Der abschließende Teil des Nekrologs würdigt das pädagogische und seelsorgerische Wirken von Pfarrer Franz Pöder in Marling und Algund. Neben seinem Engagement für den Taubstummenunterricht und mehreren Lehrschriften werden seine Versetzung nach Algund, seine fortschreitende Krankheit und sein Ableben im Mai 1825 geschildert.

Vollständige Transkription

Anhang.

Nekrolog. 3/3

(Beschluß.)

Er überreichte daher im Jahre 1821 an das k. k. Kreisamt Bozen die Bitte, daß ihm zum Behufe eines ordentlichen und besseren Unterrichtes seiner taubstummen Zöglinge von Seite der k. k. Taubstummen-Anstalt in Wien die nöthige Anleitung samt den Lehrhülfsmitteln an Kupfern, Tabellen, Büchern u. dgl. verschaffet werden möchte. Auf kreisämtliches Einschreiten ward dieses Bittgesuch von der hohen Landesstelle mit allem Nachdrucke an die hohe Studienhofkommission unterstützt, und hiedurch gemäß Hofdekrets vom 11. März 1821 die Mittheilung des Leitfadens nebst mehreren Hilfsmitteln über die im Taubstummen-Institute zu Wien gepflogene Lehrart zur möglichsten Erleichterung des Bittstellers in seinem lobenswürdigen Unternehmen erwirkt, so wie die Nachsendung des eigentlichen, und dazumal erst in Bearbeitung gewesenen Methodenbuches über den Unterricht der Taubstummen zugesichert.

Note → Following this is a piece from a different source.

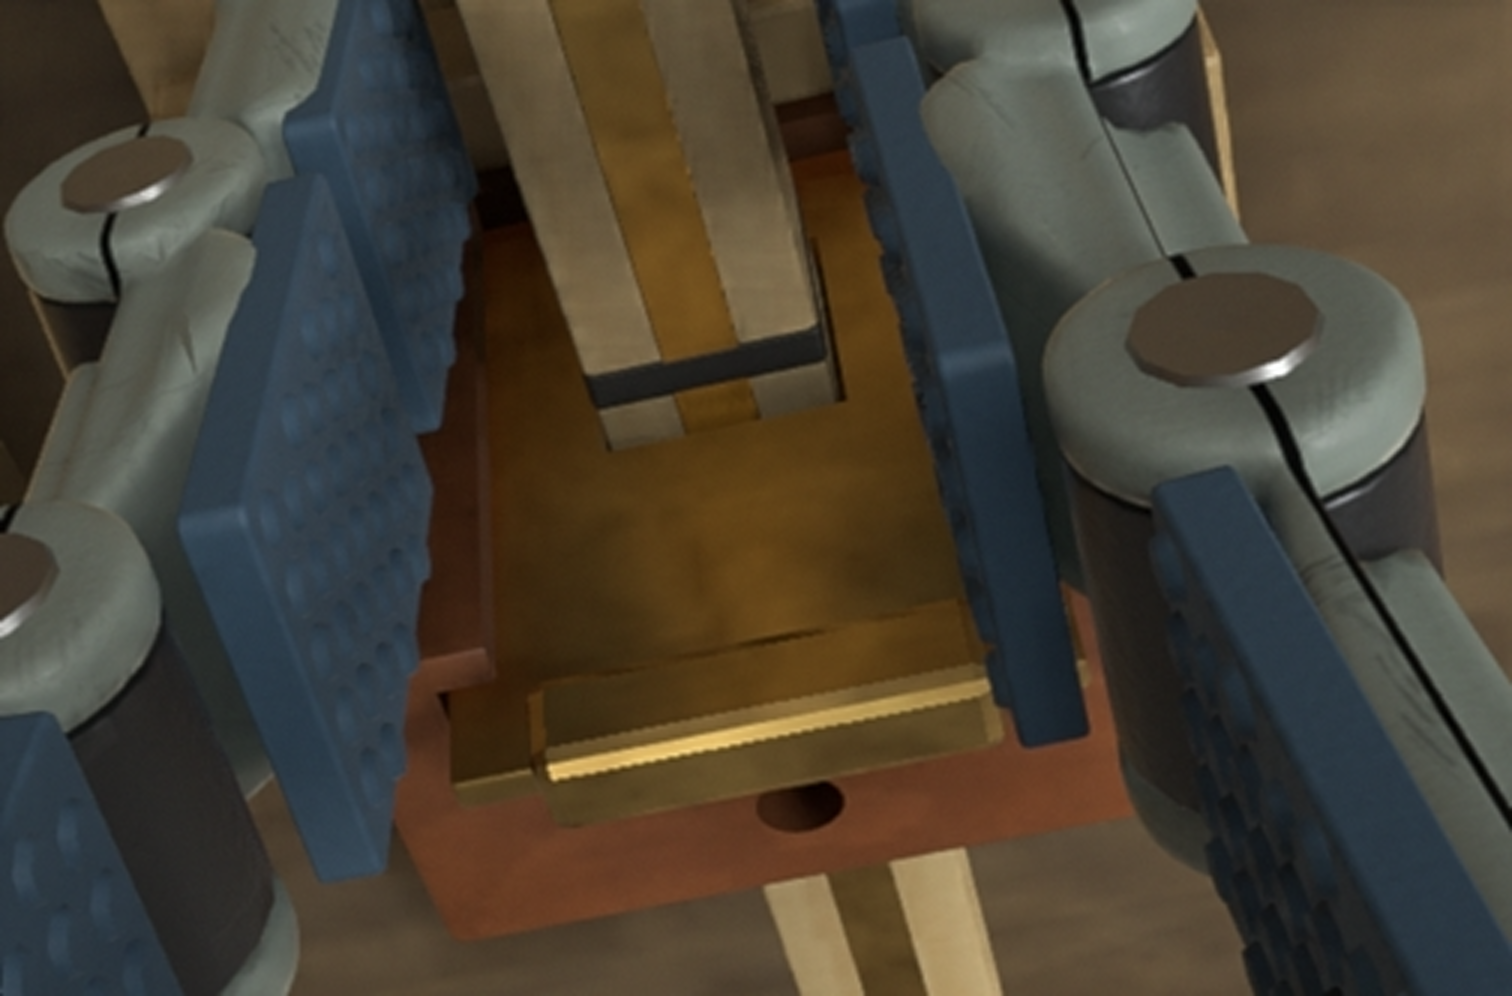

In eben diesem Jahre wurde in dem großen ständischen Ausschuß-Kongresse von einem Mitgliede desselben die Motion wegen Errichtung eines inländischen Taubstummen-Institutes gemacht, und durch einstimmigen Abschluß dieser, die Menschheit in so hohem Grade ehrende Antrag der hohen Landesstelle zur wirksamen Einschreitung mit der Bitte empfohlen, daß jenen Männern, welche sich aus Neigung und Menschenliebe mit dem Unterrichte der Taubstummen abgeben (worunter der würdige Pfarrer Pöder von Marling die rühmlichste Erwähnung verdiene) die nöthige Unterstützung zugemittelt werden wolle.

Unser unermüdeter Pädagog beförderte um diese Zeit ein Hilfsbüchlein für Lehrer in Landschulen zum Drucke. Es führt den Titel: Rechnungs- und andere Aufgaben zur Bildung des Verstandes und Herzens. Innsbruck, in Kommission der Wagner´schen Buchhandlung 1821.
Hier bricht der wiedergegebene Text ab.